Le Guide sommaire de recherche sur les matériels de l’armée de l’Air renseigne sur les sources à consulter pour connaître les caractéristiques, l’immatriculation, l’unité, etc. d’un aéronef (avions ou hélicoptères).

Le Guide sommaire de recherche sur un bâtiment de la Marine de guerre indique les sources à consulter afin de retrouver les caractéristiques des bateaux militaires français.

3. Recherches sur un conflit ou une opération militaire

Consulter le Guide sommaire de recherche sur une opération extérieure dans les fonds de l’armée de l’Air et le Guide sommaire de recherche sur une opération militaire dans les fonds de la Marine (période 1790-1962).

Attention ! Les fonds de l’armée de Terre et les archives interarmées, ministérielles et interministérielles comprennent également beaucoup de documents relatifs aux opérations (notamment pour la période contemporaine).

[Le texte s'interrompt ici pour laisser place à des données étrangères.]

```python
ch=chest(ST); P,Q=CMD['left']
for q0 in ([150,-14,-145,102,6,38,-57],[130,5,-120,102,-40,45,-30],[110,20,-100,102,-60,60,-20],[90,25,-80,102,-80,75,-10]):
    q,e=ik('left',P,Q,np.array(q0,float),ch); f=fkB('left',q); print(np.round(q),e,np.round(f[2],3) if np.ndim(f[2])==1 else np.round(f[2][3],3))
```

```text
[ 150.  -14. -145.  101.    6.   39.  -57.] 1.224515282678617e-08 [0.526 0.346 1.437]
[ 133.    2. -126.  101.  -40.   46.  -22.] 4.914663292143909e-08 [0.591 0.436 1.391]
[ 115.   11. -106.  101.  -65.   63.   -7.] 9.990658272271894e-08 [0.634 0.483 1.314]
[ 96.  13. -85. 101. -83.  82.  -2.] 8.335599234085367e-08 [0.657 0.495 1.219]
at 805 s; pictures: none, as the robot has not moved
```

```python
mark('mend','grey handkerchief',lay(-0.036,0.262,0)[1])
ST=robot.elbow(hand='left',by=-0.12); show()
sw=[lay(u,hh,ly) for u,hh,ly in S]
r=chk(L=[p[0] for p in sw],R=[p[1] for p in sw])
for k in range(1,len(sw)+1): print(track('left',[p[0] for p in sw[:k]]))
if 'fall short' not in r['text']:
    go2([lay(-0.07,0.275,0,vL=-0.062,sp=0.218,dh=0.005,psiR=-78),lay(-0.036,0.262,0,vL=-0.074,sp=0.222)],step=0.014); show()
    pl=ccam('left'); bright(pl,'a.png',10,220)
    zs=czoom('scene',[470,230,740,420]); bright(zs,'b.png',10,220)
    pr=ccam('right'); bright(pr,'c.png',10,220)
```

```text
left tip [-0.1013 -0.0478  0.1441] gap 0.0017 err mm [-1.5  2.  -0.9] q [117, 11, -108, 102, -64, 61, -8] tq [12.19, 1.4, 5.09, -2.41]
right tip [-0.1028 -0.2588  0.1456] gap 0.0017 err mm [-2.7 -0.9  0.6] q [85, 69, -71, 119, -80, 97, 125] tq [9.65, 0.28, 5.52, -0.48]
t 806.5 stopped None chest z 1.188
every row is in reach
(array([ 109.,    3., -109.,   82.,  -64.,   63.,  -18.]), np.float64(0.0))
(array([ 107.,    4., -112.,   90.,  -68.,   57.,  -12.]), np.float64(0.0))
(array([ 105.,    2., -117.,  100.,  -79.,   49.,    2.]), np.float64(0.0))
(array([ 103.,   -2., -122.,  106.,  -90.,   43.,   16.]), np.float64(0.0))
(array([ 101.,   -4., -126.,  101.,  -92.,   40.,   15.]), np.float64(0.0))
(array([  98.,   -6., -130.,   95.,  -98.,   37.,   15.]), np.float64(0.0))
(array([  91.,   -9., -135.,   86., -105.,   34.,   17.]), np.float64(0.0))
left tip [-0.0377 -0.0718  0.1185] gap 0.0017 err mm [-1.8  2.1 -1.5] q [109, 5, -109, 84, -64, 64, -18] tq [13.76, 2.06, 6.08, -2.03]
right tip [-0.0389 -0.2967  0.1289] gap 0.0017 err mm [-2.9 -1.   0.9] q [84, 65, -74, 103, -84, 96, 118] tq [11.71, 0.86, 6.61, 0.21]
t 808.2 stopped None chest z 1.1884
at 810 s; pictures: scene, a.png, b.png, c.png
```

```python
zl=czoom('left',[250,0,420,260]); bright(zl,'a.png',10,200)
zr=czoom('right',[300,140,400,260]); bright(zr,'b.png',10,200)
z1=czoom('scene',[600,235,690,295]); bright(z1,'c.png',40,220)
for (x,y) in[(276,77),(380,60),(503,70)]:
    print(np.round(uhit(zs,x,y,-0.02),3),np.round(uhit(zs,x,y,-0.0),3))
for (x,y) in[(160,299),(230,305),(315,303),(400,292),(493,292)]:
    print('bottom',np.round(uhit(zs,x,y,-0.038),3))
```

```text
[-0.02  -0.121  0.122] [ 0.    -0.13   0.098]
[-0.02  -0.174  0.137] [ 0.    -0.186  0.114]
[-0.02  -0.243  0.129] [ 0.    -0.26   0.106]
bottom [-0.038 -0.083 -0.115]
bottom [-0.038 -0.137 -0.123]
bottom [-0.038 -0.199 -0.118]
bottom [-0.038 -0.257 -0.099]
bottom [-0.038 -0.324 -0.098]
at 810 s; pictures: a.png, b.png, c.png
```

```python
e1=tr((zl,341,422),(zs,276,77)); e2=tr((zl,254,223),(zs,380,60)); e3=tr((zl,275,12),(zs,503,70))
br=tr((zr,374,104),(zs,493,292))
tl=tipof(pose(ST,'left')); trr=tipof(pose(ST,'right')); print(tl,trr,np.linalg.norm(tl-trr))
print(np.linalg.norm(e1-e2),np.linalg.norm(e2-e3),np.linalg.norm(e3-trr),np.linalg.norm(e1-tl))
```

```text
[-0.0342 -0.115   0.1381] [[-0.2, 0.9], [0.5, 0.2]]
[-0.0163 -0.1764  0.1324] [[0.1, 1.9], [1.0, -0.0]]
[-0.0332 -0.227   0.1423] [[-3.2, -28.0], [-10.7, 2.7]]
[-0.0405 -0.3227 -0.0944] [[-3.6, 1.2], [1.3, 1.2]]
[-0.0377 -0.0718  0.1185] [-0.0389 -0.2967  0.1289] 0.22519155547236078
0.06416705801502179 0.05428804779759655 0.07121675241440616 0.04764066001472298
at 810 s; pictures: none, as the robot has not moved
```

4. Recherches en histoire locale dans les fonds de l’armée de l’Air

Consulter le Guide sommaire de recherche en histoire locale dans les fonds de l’armée de l’Air.

Attention ! Les archives des autres armées contiennent également beaucoup de documents relatifs à l’histoire locale (fonds de la Marine notamment).

7. Les documents sont fragiles, préservez-les !

La première mission du SHD est de conserver, gérer et communiquer les documents conservés dans ses fonds. Ceux-ci ont, pour la majorité, traversé des siècles pour venir jusqu’à nous. A ce titre, le lecteur est autorisé à consulter ces documents, sous réserve que cette consultation soit compatible avec l’état du document et que celui-ci ne court aucun risque de dégradation.

Pour ce faire, sont interdits :

- les sacs et effets personnels, qui doivent être déposés dans les vestiaires des salles de lecture
- l’usage d’un flash
- les boissons et les aliments

Certaines salles de lecture appliquent en outre des modalités de consultation particulière, qui vous seront indiquées sur place.

Les plus grandes précautions sont à prendre lors de la consultation ; il est donc interdit :

- de prendre appui sur un document
- de calquer un document
- de porter une marque de quelque sorte que ce soit sur un document
- de changer l’ordre dans lequel les documents se présentent dans un carton d’archives, et quand bien même cet ordre paraîtrait demander des améliorations.

Suivant les règlements des salles de lecture, le non-respect des dispositions suivantes après avertissement peut entraîner le retrait de la carte de lecteur.